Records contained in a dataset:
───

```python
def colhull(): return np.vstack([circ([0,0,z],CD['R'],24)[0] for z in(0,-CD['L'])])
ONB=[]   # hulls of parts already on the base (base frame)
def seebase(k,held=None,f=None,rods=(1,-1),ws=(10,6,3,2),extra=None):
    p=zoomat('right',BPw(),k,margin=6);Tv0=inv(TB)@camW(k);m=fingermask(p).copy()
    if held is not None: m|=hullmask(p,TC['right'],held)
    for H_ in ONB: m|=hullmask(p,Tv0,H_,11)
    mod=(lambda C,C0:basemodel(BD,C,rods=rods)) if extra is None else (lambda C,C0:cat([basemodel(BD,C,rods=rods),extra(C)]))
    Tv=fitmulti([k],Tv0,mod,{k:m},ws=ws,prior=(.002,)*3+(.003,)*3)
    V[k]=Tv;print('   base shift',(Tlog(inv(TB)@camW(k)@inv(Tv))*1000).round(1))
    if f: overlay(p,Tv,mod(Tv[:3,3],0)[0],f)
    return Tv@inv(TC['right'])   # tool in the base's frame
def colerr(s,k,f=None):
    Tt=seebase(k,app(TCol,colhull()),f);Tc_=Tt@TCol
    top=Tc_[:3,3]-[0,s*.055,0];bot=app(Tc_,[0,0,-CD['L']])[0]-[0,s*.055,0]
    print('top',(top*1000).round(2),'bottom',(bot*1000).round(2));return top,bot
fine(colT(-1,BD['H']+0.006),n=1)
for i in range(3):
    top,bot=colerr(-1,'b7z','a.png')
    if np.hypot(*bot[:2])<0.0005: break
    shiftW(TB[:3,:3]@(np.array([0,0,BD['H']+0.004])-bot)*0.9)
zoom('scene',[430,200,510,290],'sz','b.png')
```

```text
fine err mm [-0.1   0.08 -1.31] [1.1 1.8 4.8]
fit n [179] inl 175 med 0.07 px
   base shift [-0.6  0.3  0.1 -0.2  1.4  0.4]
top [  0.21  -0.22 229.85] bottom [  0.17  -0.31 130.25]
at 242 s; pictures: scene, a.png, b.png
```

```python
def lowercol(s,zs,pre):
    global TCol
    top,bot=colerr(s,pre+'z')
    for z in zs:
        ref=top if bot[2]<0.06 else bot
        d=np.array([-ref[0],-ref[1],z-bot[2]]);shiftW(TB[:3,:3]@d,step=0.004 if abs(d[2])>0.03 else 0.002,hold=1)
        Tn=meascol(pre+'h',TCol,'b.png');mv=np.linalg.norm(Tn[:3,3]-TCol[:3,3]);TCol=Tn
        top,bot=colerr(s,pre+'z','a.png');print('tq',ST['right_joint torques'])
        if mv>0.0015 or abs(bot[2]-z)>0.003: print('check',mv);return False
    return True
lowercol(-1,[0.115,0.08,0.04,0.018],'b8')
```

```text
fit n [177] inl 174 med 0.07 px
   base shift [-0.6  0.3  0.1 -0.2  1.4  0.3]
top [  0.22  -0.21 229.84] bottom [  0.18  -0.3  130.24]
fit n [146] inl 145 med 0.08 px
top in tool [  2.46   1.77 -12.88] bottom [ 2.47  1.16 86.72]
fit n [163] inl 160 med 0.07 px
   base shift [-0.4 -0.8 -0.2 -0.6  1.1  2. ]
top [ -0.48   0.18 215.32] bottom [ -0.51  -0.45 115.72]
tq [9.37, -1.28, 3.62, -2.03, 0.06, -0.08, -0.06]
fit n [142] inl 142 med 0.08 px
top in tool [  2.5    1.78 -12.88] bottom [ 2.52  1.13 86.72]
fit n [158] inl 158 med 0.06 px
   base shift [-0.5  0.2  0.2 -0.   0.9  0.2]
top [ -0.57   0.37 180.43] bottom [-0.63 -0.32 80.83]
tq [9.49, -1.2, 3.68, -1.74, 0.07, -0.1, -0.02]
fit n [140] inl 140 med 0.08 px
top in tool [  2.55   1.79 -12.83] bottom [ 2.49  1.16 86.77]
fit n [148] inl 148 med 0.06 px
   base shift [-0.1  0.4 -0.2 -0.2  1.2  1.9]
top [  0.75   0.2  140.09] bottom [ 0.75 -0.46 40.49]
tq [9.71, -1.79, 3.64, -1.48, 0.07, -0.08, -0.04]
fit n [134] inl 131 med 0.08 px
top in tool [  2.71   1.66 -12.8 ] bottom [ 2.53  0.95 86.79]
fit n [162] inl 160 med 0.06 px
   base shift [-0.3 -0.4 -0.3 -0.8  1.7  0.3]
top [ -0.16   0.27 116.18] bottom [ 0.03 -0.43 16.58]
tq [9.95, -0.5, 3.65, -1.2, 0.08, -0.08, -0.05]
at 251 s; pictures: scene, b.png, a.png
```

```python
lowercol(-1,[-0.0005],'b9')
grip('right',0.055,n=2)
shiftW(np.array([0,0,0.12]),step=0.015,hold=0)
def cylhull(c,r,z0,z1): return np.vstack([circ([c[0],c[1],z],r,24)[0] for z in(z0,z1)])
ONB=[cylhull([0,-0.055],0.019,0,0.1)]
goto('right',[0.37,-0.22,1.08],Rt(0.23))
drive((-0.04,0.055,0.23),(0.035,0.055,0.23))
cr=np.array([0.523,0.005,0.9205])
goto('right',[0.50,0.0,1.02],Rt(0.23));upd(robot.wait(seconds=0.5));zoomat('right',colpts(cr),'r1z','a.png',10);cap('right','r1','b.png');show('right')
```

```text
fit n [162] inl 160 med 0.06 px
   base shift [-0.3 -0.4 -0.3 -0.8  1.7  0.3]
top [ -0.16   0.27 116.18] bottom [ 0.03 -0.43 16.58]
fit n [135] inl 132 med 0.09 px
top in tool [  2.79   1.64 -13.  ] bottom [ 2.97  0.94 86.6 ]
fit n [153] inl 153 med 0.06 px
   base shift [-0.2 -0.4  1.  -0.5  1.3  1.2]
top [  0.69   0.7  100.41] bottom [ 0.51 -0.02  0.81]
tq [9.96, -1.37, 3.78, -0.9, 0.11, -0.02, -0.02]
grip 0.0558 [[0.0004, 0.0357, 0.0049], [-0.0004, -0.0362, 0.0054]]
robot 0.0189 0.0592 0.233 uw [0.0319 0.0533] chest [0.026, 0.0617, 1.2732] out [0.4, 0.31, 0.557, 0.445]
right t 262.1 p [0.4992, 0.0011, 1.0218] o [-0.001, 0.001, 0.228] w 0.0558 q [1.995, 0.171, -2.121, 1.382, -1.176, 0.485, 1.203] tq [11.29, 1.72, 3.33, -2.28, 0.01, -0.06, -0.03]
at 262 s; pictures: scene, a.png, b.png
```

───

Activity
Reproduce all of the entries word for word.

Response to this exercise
```python
def colhull(): return np.vstack([circ([0,0,z],CD['R'],24)[0] for z in(0,-CD['L'])])
ONB=[]   # hulls of parts already on the base (base frame)
def seebase(k,held=None,f=None,rods=(1,-1),ws=(10,6,3,2),extra=None):
    p=zoomat('right',BPw(),k,margin=6);Tv0=inv(TB)@camW(k);m=fingermask(p).copy()
    if held is not None: m|=hullmask(p,TC['right'],held)
    for H_ in ONB: m|=hullmask(p,Tv0,H_,11)
    mod=(lambda C,C0:basemodel(BD,C,rods=rods)) if extra is None else (lambda C,C0:cat([basemodel(BD,C,rods=rods),extra(C)]))
    Tv=fitmulti([k],Tv0,mod,{k:m},ws=ws,prior=(.002,)*3+(.003,)*3)
    V[k]=Tv;print('   base shift',(Tlog(inv(TB)@camW(k)@inv(Tv))*1000).round(1))
    if f: overlay(p,Tv,mod(Tv[:3,3],0)[0],f)
    return Tv@inv(TC['right'])   # tool in the base's frame
def colerr(s,k,f=None):
    Tt=seebase(k,app(TCol,colhull()),f);Tc_=Tt@TCol
    top=Tc_[:3,3]-[0,s*.055,0];bot=app(Tc_,[0,0,-CD['L']])[0]-[0,s*.055,0]
    print('top',(top*1000).round(2),'bottom',(bot*1000).round(2));return top,bot
fine(colT(-1,BD['H']+0.006),n=1)
for i in range(3):
    top,bot=colerr(-1,'b7z','a.png')
    if np.hypot(*bot[:2])<0.0005: break
    shiftW(TB[:3,:3]@(np.array([0,0,BD['H']+0.004])-bot)*0.9)
zoom('scene',[430,200,510,290],'sz','b.png')
```

```text
fine err mm [-0.1   0.08 -1.31] [1.1 1.8 4.8]
fit n [179] inl 175 med 0.07 px
   base shift [-0.6  0.3  0.1 -0.2  1.4  0.4]
top [  0.21  -0.22 229.85] bottom [  0.17  -0.31 130.25]
at 242 s; pictures: scene, a.png, b.png
```

```python
def lowercol(s,zs,pre):
    global TCol
    top,bot=colerr(s,pre+'z')
    for z in zs:
        ref=top if bot[2]<0.06 else bot
        d=np.array([-ref[0],-ref[1],z-bot[2]]);shiftW(TB[:3,:3]@d,step=0.004 if abs(d[2])>0.03 else 0.002,hold=1)
        Tn=meascol(pre+'h',TCol,'b.png');mv=np.linalg.norm(Tn[:3,3]-TCol[:3,3]);TCol=Tn
        top,bot=colerr(s,pre+'z','a.png');print('tq',ST['right_joint torques'])
        if mv>0.0015 or abs(bot[2]-z)>0.003: print('check',mv);return False
    return True
lowercol(-1,[0.115,0.08,0.04,0.018],'b8')
```

```text
fit n [177] inl 174 med 0.07 px
   base shift [-0.6  0.3  0.1 -0.2  1.4  0.3]
top [  0.22  -0.21 229.84] bottom [  0.18  -0.3  130.24]
fit n [146] inl 145 med 0.08 px
top in tool [  2.46   1.77 -12.88] bottom [ 2.47  1.16 86.72]
fit n [163] inl 160 med 0.07 px
   base shift [-0.4 -0.8 -0.2 -0.6  1.1  2. ]
top [ -0.48   0.18 215.32] bottom [ -0.51  -0.45 115.72]
tq [9.37, -1.28, 3.62, -2.03, 0.06, -0.08, -0.06]
fit n [142] inl 142 med 0.08 px
top in tool [  2.5    1.78 -12.88] bottom [ 2.52  1.13 86.72]
fit n [158] inl 158 med 0.06 px
   base shift [-0.5  0.2  0.2 -0.   0.9  0.2]
top [ -0.57   0.37 180.43] bottom [-0.63 -0.32 80.83]
tq [9.49, -1.2, 3.68, -1.74, 0.07, -0.1, -0.02]
fit n [140] inl 140 med 0.08 px
top in tool [  2.55   1.79 -12.83] bottom [ 2.49  1.16 86.77]
fit n [148] inl 148 med 0.06 px
   base shift [-0.1  0.4 -0.2 -0.2  1.2  1.9]
top [  0.75   0.2  140.09] bottom [ 0.75 -0.46 40.49]
tq [9.71, -1.79, 3.64, -1.48, 0.07, -0.08, -0.04]
fit n [134] inl 131 med 0.08 px
top in tool [  2.71   1.66 -12.8 ] bottom [ 2.53  0.95 86.79]
fit n [162] inl 160 med 0.06 px
   base shift [-0.3 -0.4 -0.3 -0.8  1.7  0.3]
top [ -0.16   0.27 116.18] bottom [ 0.03 -0.43 16.58]
tq [9.95, -0.5, 3.65, -1.2, 0.08, -0.08, -0.05]
at 251 s; pictures: scene, b.png, a.png
```

```python
lowercol(-1,[-0.0005],'b9')
grip('right',0.055,n=2)
shiftW(np.array([0,0,0.12]),step=0.015,hold=0)
def cylhull(c,r,z0,z1): return np.vstack([circ([c[0],c[1],z],r,24)[0] for z in(z0,z1)])
ONB=[cylhull([0,-0.055],0.019,0,0.1)]
goto('right',[0.37,-0.22,1.08],Rt(0.23))
drive((-0.04,0.055,0.23),(0.035,0.055,0.23))
cr=np.array([0.523,0.005,0.9205])
goto('right',[0.50,0.0,1.02],Rt(0.23));upd(robot.wait(seconds=0.5));zoomat('right',colpts(cr),'r1z','a.png',10);cap('right','r1','b.png');show('right')
```

```text
fit n [162] inl 160 med 0.06 px
   base shift [-0.3 -0.4 -0.3 -0.8  1.7  0.3]
top [ -0.16   0.27 116.18] bottom [ 0.03 -0.43 16.58]
fit n [135] inl 132 med 0.09 px
top in tool [  2.79   1.64 -13.  ] bottom [ 2.97  0.94 86.6 ]
fit n [153] inl 153 med 0.06 px
   base shift [-0.2 -0.4  1.  -0.5  1.3  1.2]
top [  0.69   0.7  100.41] bottom [ 0.51 -0.02  0.81]
tq [9.96, -1.37, 3.78, -0.9, 0.11, -0.02, -0.02]
grip 0.0558 [[0.0004, 0.0357, 0.0049], [-0.0004, -0.0362, 0.0054]]
robot 0.0189 0.0592 0.233 uw [0.0319 0.0533] chest [0.026, 0.0617, 1.2732] out [0.4, 0.31, 0.557, 0.445]
right t 262.1 p [0.4992, 0.0011, 1.0218] o [-0.001, 0.001, 0.228] w 0.0558 q [1.995, 0.171, -2.121, 1.382, -1.176, 0.485, 1.203] tq [11.29, 1.72, 3.33, -2.28, 0.01, -0.06, -0.03]
at 262 s; pictures: scene, a.png, b.png
```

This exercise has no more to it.